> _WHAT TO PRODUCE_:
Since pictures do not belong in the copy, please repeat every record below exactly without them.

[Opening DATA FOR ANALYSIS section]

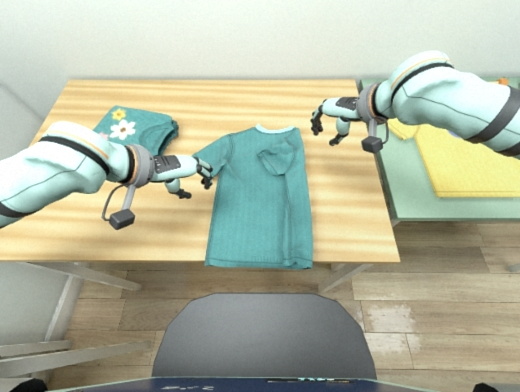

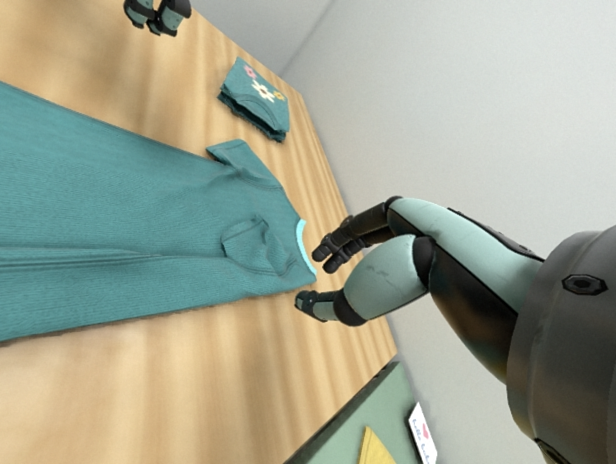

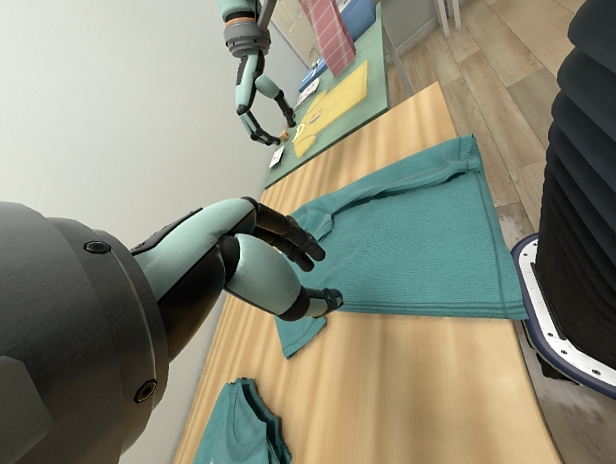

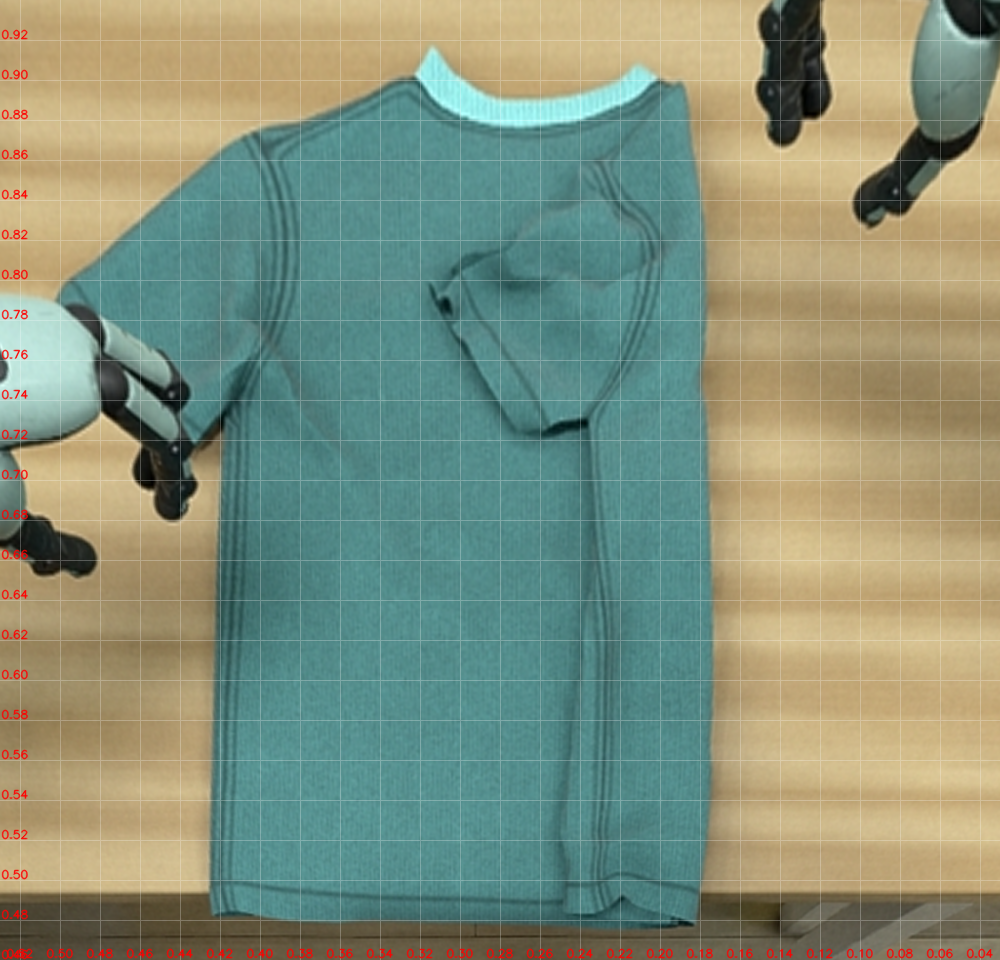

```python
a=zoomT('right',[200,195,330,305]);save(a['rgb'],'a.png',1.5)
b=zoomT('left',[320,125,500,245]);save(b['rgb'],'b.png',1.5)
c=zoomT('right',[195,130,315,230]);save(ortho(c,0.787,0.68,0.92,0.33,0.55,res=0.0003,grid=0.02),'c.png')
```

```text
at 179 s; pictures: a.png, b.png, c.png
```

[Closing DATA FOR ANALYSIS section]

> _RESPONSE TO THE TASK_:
```python
a=zoomT('right',[200,195,330,305]);save(a['rgb'],'a.png',1.5)
b=zoomT('left',[320,125,500,245]);save(b['rgb'],'b.png',1.5)
c=zoomT('right',[195,130,315,230]);save(ortho(c,0.787,0.68,0.92,0.33,0.55,res=0.0003,grid=0.02),'c.png')
```

```text
at 179 s; pictures: a.png, b.png, c.png
```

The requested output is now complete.